Oh, BTW, I didn't even try to trade the spike...it doesn't pay right now. I sold 2 lots at 1.5582 (you got in better than me...good job) and took profit at 50, 100, 150, and 200 pips on half lots. $2500 profit (real money, not the virtual crap). Could of done better, but you always can.

That's something else to put in your play book. Never close the whole trade at once. Always split it up after you have booked some profit, then try to really grab alot more with no risk....playing with house money. Try it and let me know how it works.
 
PipDog are you kidding me or the people in the Forum?? 99% is getting ignored! how can you say that call?

News is what is moving the market at the moment! fundamentals are moving the market!
 
Not Kidding Anyone

PipDog are you kidding me or the people in the Forum?? 99% is getting ignored! how can you say that call?

News is what is moving the market at the moment! fundamentals are moving the market!

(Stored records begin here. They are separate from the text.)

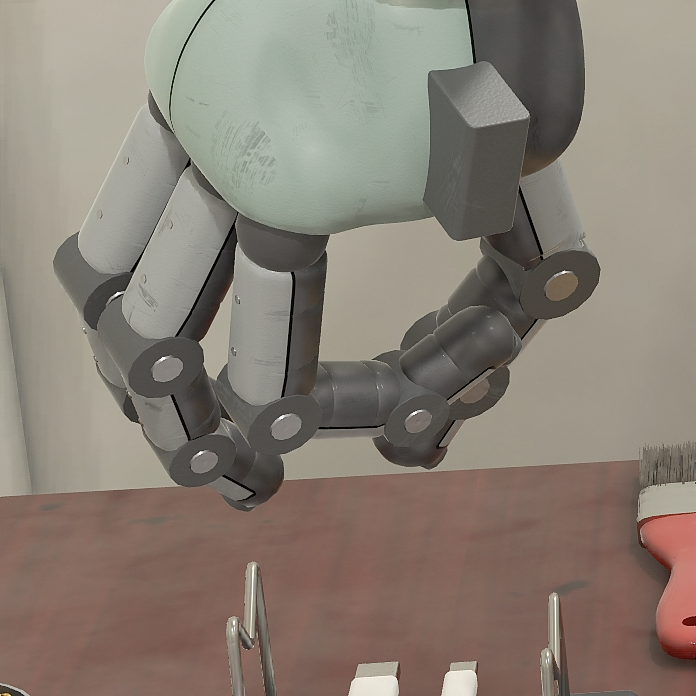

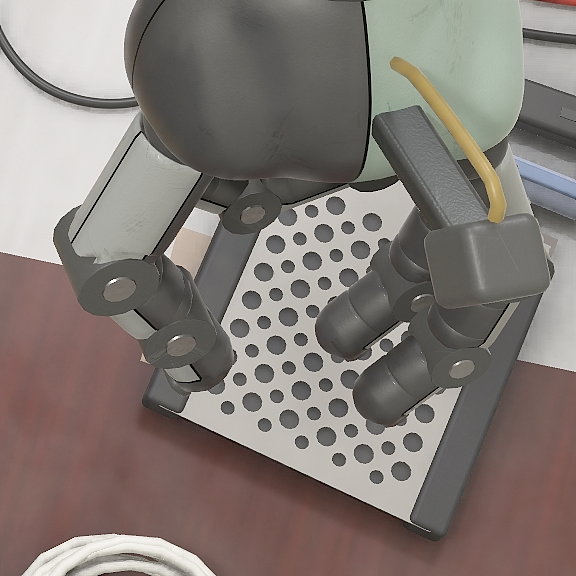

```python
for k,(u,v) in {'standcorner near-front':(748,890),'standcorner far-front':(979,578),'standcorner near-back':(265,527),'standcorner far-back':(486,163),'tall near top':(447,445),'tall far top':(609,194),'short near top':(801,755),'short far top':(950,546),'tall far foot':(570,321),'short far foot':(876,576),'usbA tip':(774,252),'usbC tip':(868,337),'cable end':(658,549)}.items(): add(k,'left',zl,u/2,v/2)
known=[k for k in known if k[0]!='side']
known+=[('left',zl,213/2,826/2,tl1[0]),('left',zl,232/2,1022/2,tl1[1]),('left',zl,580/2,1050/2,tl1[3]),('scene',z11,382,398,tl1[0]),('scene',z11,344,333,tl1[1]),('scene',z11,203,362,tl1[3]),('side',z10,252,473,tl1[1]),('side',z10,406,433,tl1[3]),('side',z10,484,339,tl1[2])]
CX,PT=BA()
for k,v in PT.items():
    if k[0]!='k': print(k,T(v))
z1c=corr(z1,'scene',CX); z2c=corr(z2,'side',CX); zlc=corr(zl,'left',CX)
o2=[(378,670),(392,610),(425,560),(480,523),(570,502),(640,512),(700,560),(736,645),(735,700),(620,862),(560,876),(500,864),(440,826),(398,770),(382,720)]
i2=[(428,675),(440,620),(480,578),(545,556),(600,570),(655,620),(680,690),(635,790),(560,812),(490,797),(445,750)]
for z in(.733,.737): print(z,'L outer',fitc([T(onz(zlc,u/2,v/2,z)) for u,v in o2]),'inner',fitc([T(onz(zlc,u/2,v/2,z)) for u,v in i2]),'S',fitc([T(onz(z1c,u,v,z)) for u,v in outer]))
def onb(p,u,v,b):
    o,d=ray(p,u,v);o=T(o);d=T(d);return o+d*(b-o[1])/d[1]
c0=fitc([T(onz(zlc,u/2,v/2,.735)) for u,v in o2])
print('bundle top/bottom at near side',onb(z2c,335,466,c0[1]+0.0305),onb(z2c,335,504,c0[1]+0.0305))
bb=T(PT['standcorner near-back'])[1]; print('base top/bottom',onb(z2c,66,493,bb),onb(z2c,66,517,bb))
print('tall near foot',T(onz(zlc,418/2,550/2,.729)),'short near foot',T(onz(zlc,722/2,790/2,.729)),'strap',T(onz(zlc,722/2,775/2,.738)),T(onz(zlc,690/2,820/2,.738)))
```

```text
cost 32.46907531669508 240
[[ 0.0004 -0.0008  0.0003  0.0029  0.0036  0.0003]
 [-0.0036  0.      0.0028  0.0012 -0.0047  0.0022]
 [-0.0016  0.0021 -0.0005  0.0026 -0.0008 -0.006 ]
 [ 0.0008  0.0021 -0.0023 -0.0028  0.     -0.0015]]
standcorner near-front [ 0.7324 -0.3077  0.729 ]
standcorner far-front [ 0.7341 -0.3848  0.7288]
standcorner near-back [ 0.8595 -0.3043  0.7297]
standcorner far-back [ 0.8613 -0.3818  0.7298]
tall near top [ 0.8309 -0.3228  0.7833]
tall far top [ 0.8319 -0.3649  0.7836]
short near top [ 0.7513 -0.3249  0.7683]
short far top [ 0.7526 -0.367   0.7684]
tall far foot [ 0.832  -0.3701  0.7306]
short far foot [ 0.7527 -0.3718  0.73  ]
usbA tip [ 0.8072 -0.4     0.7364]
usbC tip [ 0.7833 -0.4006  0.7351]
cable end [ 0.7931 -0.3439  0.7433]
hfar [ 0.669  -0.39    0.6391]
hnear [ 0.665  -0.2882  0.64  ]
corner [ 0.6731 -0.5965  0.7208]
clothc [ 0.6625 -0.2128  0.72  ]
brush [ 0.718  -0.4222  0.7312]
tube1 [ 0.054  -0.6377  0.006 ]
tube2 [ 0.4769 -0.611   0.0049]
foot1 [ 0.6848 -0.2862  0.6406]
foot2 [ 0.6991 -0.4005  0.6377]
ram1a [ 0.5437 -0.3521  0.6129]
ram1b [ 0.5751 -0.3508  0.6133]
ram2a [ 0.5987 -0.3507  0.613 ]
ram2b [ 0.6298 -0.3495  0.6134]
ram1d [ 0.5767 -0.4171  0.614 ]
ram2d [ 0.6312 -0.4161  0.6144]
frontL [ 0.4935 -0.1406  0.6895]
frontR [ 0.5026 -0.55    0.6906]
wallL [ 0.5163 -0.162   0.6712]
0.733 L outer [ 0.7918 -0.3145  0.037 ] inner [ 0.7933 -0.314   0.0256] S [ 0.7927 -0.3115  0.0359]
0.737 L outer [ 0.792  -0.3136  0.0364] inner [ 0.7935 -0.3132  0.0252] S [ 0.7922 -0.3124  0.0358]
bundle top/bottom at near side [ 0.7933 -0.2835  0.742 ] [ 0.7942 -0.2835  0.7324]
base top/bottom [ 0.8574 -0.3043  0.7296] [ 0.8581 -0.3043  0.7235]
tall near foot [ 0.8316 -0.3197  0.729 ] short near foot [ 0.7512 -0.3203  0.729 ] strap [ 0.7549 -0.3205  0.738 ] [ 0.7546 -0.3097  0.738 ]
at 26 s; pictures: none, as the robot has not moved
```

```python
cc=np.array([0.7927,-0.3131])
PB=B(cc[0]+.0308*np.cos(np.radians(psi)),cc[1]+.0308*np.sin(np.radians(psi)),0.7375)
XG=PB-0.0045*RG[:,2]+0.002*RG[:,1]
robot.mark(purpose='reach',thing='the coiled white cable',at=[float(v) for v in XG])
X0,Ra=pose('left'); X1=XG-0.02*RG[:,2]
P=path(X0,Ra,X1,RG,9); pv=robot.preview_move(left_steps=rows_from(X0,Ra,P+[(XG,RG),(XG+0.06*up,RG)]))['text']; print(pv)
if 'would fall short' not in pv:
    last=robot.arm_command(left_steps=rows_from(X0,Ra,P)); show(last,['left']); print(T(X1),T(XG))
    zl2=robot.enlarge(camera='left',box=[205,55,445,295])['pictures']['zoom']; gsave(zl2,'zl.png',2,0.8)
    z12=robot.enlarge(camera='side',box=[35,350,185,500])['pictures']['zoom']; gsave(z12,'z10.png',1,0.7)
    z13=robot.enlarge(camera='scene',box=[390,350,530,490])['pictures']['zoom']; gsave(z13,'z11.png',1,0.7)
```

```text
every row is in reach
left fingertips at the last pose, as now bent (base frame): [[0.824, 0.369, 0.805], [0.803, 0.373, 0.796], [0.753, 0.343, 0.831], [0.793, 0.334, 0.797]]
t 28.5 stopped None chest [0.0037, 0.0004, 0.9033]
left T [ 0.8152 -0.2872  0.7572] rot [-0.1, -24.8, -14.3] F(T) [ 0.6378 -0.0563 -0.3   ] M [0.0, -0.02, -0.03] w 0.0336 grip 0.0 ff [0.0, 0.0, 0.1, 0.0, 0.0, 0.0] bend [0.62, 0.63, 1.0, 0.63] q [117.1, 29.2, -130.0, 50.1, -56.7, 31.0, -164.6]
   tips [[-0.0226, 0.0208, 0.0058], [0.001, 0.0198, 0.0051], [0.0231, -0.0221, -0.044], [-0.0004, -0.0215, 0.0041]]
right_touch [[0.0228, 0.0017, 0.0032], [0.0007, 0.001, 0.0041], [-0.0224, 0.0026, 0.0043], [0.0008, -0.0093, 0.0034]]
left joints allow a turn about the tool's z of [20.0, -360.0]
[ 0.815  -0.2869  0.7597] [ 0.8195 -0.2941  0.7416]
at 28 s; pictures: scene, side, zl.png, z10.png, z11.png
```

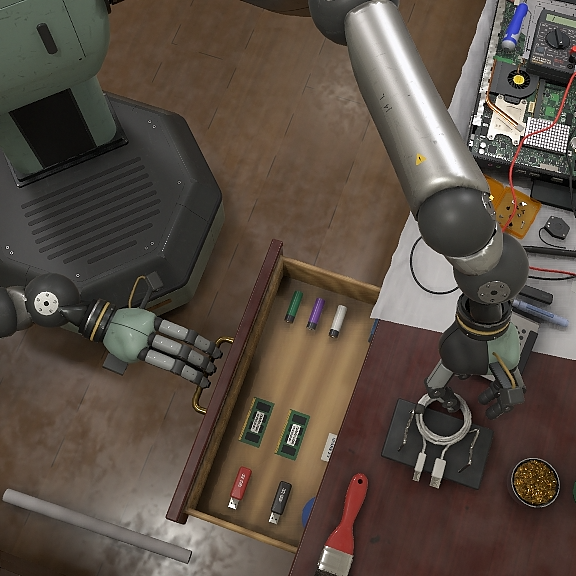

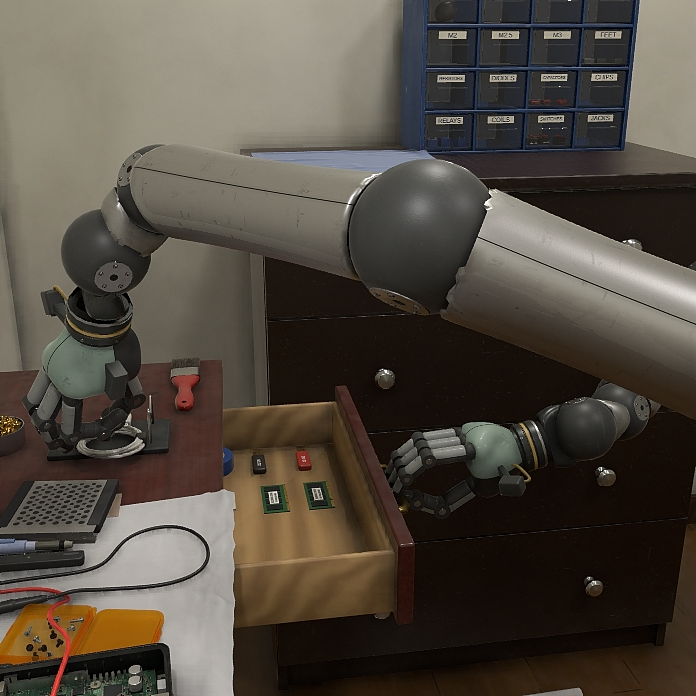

Compared to 1,2,3...more years ago, the news reaction in the FX markets is hardly existent. For instance, the UK CIPS Services report last week, hardly a blip up and certainly not enough to warrant a long trade...a think that's what you suggested, no? Then, the US ADP Jobs report last week, blew the doors off in a positive deviation. We got like 12-15 pips on the USDJPY, if that. You couldn't even cover spread on a spike trade. 5 years ago, the UY would've spiked 50 pips and followed through for a hundred likely.

My point was, most of the news is not moving the FX markets enough to justify spike trading. Between slippage and spread, it's extremely difficult to make a profit. And any after news follow through is quickly muted out by the risk appetite of the moment...what the stock markets are doing.

Spike trading is not worth doing. The only game is the Risk Trade...and it is working out very nicely for me...place orders after the news, the spread goes back to normal, no slippage. But...only a person who's wanting to lose money takes a news trade against Risk appetite, at least right now.

Surely you have recognized this? It's been like this for months.
 
My point was, most of the news is not moving the FX markets enough to justify spike trading. Between slippage and spread, it's extremely difficult to make a profit. And any after news follow through is quickly muted out by the risk appetite of the moment...what the stock markets are doing.

I definitely agree with this statement. I've spike traded the news since the days when Felix ran the Forex Diamonds room. Anyone remember "Scatman"? And spike trading today is only a slight shadow of what it once was. Back in the day, I made a crapload of money spike trading, and I don't mean just creaming the bucketshops. I had an ECN Currenex account that filled at news incredibly well. Best spike trade ever? CAD interest rate surprise to the tune of a $12,000 profit in about 6 minutes. That was the "happy time" hehe...:)

But so much has changed. I don't quite agree that spike trading is not worth doing, but it is much more difficult to make money at it right now, and clearly markets are far more focused on Europe and the risk trade than last month's retail sales, PMI, etc. I didn't make $2500 trading against the spike on this report like Pip Dog did, but hey I made 8 pips. With a large positive deviation on this report like there was, who would have predicted such a strong price move the opposite way unless you were aware of this new paradigm? News traders going long on that deviation got their rear handed to them. All of this is something for any "traditional" news trader to consider if they haven't already.